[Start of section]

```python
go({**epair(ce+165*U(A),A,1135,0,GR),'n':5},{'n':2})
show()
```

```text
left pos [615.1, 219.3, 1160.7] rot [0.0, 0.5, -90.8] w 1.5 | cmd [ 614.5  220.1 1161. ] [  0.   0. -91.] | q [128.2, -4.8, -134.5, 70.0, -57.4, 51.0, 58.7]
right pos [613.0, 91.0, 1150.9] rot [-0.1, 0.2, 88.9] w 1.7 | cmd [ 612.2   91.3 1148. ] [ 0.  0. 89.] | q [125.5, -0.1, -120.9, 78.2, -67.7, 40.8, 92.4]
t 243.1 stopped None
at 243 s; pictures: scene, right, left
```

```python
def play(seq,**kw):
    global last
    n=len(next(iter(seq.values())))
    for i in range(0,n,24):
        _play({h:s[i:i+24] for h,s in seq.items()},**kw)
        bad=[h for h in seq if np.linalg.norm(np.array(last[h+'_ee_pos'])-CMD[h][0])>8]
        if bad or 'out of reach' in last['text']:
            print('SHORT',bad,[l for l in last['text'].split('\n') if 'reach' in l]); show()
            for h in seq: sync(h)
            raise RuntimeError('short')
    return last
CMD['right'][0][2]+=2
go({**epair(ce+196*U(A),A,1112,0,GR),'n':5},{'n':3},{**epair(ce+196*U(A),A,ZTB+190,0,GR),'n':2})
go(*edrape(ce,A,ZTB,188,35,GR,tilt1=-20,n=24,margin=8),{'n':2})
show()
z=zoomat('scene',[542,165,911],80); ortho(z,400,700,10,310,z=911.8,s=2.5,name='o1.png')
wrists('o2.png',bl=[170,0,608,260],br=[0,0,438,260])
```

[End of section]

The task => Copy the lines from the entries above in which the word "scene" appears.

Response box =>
at 243 s; pictures: scene, right, left
z=zoomat('scene',[542,165,911],80); ortho(z,400,700,10,310,z=911.8,s=2.5,name='o1.png')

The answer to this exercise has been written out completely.